Внук растет — и ладно.
Иногда и в церковь ходили, свечечку ставили. Он молился за Лизку, а она — в благодарность.
А бессмертных тут еще не было. Ни одного. Так что же расстраиваться?
Косточки вылезли, он разглядывал их подолгу, когда утром опускал ноги на пол, отчаянно болели колени — ну что, износился опорно-двигательный аппарат, скрипит, как старый матрац!
И особенная такая тоска, вечерами, синими вечерами, когда дома один и ноют суставы, так что ни сесть, ни встать. От тоски по обыкновению он удирал на рыбалку, и тут тоже засобирался — ну и что, что стужа за окном? На подледную, вон с соседом из дома напротив. Поедут на его машине, а он, Валя, прихватит с собой грамца, тому нельзя, он за рулем и язвенник, а Вале-то можно. Вот он и сядет, и отхлебнет, и окуньков да ершиков на лед накидает, и наполнится до краев души своей немелкой стальным солнечным светом, небом прозрачным и полетит-полетит.
Но как же коротко зимой светит солнце!
И как предательски слабеют глаза от недостатка лучей его ночью или поздней осенью или зимой — встает оно поздно в свинцовые облака и сразу — раз — и в пропасть, за горизонт. Как коротко получается видеть!
Настасия Ивановна, Настьюшка, женушка, собрала его и в этот раз за окуньками, приободряя: «Поезжай, поезжай, проветрись, засиделся уже», и он обнял ее, даже и не намекнув о том, что мерещится ему запах пепла с того самого дня, как кремировали Петуха: не любила она этого бандюгана, боялась, не любила разговоров, вот он ей и не сказал, а чего говорить, что паленым пахнет?
Внучка, тоже Вальку — вот за это дочке большой поклон — уж он-то понимает.
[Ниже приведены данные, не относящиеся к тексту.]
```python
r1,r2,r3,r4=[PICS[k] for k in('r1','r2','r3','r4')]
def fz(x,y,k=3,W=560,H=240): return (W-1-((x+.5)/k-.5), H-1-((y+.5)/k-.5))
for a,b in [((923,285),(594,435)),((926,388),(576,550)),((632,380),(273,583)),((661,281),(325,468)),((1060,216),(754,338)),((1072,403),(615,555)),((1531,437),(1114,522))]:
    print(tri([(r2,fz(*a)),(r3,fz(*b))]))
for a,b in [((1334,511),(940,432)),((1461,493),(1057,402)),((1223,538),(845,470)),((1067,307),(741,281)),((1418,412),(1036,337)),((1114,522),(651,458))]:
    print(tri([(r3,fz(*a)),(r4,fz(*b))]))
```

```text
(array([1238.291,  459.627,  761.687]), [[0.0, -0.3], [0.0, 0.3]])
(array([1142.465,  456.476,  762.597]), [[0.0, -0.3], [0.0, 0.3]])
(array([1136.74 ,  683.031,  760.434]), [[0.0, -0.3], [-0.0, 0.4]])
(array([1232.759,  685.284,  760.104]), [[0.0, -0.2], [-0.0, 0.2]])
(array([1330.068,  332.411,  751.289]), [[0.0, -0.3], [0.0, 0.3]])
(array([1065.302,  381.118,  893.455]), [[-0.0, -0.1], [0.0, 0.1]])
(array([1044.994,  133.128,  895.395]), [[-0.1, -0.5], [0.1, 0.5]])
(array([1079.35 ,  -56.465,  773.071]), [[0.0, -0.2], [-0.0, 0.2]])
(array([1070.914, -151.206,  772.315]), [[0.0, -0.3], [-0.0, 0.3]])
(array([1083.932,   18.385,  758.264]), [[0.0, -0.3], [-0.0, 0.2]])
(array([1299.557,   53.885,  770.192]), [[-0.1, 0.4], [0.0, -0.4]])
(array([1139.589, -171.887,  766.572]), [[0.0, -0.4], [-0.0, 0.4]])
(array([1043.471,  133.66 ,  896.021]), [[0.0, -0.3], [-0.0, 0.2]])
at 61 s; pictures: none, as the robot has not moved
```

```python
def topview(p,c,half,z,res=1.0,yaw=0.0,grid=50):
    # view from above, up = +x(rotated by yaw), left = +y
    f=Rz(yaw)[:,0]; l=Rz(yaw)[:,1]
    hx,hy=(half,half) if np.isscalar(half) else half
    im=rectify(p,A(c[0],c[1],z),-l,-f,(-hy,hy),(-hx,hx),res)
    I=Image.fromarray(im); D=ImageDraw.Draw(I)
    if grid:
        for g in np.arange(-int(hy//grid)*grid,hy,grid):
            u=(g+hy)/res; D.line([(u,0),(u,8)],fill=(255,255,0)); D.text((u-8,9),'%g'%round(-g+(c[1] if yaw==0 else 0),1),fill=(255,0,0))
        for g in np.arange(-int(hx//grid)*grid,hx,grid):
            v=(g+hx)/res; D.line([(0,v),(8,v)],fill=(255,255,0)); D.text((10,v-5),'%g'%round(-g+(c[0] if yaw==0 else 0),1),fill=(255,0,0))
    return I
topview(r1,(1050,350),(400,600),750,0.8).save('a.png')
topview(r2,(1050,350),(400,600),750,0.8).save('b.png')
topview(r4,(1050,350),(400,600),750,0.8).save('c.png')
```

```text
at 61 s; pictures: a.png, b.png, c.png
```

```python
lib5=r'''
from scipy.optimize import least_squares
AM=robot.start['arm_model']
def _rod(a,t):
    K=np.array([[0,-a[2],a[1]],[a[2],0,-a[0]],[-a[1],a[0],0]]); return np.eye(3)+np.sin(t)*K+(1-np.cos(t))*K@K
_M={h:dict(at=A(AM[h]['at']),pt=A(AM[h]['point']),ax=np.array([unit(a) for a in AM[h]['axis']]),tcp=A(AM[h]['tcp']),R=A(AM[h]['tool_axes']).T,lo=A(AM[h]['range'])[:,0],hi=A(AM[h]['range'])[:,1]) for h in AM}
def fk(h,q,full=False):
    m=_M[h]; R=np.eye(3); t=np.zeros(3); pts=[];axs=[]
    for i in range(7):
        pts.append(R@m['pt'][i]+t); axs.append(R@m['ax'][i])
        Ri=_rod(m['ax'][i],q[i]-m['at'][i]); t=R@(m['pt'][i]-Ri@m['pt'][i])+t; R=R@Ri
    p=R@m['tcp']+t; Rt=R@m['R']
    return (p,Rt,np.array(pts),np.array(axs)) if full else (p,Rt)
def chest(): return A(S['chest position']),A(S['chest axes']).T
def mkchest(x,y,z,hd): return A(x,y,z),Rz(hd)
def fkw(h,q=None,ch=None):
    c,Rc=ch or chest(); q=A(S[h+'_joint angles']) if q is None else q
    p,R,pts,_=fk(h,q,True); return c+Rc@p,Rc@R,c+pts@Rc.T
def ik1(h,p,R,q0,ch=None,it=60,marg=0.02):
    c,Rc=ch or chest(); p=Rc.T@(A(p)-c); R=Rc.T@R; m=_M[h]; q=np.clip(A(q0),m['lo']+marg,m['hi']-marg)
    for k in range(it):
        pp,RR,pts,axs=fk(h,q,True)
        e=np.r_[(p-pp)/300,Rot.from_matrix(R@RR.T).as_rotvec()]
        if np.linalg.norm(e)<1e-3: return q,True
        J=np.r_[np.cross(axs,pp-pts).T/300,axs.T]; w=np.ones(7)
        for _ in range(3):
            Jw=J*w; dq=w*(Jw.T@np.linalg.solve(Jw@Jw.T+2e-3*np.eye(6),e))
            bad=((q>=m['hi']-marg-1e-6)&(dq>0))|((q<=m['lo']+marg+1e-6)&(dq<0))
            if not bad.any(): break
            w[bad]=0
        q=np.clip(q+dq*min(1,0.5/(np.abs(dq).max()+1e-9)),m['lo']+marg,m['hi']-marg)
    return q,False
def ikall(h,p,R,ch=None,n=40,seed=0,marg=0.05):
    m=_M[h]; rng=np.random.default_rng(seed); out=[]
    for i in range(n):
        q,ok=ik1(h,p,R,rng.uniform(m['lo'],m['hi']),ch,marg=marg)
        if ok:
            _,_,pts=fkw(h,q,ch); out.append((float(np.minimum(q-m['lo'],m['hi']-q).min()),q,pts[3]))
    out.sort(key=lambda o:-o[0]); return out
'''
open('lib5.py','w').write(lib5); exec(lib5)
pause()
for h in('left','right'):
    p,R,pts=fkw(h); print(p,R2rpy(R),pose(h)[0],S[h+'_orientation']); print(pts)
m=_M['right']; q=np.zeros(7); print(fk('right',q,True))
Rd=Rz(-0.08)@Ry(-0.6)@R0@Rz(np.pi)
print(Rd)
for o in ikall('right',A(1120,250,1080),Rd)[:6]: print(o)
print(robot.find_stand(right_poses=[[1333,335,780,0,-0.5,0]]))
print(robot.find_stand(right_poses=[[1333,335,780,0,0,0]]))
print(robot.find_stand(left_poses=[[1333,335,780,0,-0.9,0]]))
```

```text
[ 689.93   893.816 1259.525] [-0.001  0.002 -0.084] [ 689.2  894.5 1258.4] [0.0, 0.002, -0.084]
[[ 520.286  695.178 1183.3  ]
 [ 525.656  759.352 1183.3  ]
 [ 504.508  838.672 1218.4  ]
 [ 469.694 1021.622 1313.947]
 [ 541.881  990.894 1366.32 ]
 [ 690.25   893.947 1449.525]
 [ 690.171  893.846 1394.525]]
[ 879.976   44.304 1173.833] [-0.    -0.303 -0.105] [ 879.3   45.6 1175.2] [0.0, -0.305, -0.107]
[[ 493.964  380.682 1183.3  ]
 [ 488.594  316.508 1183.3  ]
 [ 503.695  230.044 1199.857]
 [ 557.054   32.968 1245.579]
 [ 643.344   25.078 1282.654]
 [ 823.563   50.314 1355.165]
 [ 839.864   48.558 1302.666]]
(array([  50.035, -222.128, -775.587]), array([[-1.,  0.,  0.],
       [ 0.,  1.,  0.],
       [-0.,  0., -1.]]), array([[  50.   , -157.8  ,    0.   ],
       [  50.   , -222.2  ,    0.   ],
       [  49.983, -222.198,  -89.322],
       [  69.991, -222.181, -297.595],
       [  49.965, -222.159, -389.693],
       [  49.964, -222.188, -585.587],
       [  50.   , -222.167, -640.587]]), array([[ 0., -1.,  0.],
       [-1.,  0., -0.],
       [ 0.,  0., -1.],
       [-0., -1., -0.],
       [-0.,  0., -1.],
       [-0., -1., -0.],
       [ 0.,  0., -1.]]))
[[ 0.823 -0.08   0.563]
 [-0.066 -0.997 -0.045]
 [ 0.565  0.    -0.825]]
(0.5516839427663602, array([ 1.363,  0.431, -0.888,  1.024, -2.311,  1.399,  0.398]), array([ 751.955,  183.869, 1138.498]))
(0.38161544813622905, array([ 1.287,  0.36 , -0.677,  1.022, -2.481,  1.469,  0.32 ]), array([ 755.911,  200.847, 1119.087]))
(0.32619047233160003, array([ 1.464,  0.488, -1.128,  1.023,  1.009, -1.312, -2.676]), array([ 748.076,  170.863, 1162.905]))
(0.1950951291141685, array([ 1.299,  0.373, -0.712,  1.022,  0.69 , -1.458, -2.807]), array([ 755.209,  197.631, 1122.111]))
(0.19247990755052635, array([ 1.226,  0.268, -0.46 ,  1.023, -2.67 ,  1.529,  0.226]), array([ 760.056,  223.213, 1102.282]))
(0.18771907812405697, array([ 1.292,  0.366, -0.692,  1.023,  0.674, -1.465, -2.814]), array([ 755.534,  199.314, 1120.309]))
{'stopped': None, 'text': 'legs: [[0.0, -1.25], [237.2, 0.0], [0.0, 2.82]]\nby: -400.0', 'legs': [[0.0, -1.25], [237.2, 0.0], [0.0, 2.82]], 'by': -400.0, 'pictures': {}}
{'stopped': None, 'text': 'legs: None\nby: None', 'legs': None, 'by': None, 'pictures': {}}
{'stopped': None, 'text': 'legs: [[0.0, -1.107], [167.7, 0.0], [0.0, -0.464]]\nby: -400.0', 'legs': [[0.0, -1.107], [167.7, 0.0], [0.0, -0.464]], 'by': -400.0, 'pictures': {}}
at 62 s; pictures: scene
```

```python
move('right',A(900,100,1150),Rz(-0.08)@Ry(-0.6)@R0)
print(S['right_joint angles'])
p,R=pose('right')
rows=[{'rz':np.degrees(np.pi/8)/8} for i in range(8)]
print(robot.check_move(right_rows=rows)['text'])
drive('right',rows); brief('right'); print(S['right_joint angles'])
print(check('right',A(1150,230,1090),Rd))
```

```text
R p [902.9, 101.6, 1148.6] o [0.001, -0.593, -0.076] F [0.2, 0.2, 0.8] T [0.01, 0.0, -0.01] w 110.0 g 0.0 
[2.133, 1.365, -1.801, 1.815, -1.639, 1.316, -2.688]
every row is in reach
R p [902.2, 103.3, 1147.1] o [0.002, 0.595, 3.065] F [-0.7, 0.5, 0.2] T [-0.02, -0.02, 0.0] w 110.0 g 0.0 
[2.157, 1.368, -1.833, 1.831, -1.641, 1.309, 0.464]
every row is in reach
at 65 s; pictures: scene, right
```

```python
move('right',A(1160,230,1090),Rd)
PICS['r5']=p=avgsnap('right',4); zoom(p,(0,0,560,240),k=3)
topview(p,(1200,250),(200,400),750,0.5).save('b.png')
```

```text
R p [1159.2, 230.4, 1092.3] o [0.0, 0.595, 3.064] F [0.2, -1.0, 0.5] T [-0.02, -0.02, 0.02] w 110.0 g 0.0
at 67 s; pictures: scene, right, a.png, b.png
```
Анна — его первая — скривилась, когда дочка давала ей внучка на передержку, а чего старуху-то обижать, ей, поди, тоже не сладко, хоть и сыто она живет. К внуку она была равнодушна, но брала, чтобы ему, Вальке, ничего лишнего по сравнению с ней не доставалось. И еще одна у нее была тема — не хотела она, несмотря на горькую Лизкину судьбу, чтобы ее внучок возрос среди дедовых плебейских замашек и простецких Настиных наставлений и стряпни — борща с котлетами, оттого и забирала ненадолго, учила чаю, да вилку десертную от обычной отличать и ложку бульонную от суповой. Сама-то Анна, когда Лизка совсем скопытилась, и не хотела и не могла взять мальчонку тогда насовсем — вышла замуж за богатого, похудела, проездила с ним на курорты, перешила лицо, зубы вставила особенные, очень, говорят, дорогие. Он ее не видал лет уж пятнадцать, мальчика-внучка вечно жена ей передавала, хотя могли бы и повидаться, он ведь тоже тут, в столице, хотя и не на престижной улице живет. Но дом ее загородный с богачом в аккурат там же находится, где всегда жил Петух, среди этих же сосен, которые такого нагляделись, что мама не горюй. Раньше сосны-то стыдливо отворачивались, это Валя твердо помнил, наверняка, но теперь другие времена, стыда теперь не сыщешь.